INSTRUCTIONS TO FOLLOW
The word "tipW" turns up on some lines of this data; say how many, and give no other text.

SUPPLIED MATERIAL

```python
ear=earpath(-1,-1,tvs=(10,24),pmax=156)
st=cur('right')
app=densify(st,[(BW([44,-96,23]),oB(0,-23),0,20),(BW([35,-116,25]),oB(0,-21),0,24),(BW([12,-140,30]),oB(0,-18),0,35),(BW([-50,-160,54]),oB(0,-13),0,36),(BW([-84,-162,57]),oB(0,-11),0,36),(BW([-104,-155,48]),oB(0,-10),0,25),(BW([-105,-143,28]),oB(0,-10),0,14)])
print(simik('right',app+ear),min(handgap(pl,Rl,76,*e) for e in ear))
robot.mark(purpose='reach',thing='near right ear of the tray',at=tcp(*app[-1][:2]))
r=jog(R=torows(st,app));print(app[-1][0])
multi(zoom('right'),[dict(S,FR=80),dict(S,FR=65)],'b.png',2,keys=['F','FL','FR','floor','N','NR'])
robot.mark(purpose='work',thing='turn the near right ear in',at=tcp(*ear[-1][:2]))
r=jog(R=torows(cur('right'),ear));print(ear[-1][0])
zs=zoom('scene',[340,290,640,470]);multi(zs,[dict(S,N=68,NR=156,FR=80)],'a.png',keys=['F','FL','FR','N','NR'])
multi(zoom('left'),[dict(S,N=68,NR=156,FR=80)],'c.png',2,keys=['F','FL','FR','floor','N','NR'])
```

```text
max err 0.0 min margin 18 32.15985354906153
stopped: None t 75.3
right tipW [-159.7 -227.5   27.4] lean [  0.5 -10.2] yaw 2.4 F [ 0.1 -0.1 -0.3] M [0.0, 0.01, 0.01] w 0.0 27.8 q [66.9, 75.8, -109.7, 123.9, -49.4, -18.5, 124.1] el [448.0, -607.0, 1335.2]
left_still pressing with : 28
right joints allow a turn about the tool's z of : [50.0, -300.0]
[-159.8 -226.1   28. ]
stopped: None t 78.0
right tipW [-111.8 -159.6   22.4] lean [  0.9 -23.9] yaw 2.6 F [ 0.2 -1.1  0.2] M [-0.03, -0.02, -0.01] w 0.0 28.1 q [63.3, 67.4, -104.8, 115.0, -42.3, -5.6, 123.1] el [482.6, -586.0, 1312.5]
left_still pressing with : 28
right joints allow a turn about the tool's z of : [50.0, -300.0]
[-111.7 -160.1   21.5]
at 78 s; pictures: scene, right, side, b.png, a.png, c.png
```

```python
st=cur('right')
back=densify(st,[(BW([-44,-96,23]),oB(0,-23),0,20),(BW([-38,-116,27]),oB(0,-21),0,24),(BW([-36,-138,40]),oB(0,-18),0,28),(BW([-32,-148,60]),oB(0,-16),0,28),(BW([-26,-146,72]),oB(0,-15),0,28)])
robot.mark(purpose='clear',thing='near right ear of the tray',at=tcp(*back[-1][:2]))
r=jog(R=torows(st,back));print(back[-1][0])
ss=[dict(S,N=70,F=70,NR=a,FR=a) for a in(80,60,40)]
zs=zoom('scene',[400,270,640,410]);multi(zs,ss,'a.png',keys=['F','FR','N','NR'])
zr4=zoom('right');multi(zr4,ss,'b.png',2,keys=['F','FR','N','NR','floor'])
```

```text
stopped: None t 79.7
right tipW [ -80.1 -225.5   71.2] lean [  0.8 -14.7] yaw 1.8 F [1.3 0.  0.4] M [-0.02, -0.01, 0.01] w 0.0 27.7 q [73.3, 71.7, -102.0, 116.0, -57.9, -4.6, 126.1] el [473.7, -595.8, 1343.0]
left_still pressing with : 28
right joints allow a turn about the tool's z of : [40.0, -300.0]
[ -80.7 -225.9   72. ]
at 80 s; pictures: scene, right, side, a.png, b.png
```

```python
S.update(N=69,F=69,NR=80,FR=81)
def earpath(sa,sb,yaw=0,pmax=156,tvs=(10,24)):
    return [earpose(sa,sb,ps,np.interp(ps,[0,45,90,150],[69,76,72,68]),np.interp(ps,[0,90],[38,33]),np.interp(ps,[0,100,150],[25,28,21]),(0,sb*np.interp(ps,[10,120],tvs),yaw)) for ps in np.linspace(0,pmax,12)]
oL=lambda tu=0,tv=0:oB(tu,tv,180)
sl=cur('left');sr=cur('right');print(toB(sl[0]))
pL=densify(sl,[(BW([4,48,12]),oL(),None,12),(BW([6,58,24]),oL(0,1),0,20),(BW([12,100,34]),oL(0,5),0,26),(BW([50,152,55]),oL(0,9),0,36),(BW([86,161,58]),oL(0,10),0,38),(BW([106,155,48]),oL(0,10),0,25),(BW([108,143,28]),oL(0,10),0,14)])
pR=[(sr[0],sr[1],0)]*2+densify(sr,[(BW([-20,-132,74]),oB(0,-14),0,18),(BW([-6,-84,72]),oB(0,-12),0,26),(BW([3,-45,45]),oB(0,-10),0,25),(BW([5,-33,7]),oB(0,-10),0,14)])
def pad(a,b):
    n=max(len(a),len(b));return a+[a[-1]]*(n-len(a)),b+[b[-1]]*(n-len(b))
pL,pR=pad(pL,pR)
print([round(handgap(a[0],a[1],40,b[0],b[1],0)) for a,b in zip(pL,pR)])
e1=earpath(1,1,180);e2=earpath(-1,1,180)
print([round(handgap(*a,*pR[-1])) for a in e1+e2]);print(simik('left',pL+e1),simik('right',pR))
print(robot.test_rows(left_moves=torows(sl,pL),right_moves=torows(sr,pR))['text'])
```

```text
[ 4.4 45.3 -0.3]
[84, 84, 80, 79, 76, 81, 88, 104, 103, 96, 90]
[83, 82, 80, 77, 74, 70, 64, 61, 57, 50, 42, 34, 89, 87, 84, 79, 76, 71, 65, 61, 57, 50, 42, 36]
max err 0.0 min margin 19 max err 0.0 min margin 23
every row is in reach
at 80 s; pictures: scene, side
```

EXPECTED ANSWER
3